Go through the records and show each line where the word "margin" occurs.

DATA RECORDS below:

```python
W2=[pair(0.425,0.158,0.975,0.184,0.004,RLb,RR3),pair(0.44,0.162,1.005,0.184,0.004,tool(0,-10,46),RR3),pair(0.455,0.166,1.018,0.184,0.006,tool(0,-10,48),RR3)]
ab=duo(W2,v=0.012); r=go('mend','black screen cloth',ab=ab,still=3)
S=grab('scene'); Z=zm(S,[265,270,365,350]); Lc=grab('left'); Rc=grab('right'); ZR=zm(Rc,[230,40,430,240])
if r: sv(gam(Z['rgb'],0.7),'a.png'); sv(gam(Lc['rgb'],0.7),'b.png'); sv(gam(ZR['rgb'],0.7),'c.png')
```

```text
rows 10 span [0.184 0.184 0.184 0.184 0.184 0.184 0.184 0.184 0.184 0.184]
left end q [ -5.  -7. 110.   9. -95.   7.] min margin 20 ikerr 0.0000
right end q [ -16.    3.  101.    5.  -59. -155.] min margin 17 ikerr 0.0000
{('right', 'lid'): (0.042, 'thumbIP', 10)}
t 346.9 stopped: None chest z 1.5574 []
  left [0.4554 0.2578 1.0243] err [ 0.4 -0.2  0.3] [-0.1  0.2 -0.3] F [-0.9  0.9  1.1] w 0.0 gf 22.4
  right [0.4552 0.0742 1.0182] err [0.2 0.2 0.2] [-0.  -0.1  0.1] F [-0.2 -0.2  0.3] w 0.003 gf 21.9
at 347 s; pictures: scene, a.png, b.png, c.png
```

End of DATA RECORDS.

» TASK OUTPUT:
left end q [ -5.  -7. 110.   9. -95.   7.] min margin 20 ikerr 0.0000
right end q [ -16.    3.  101.    5.  -59. -155.] min margin 17 ikerr 0.0000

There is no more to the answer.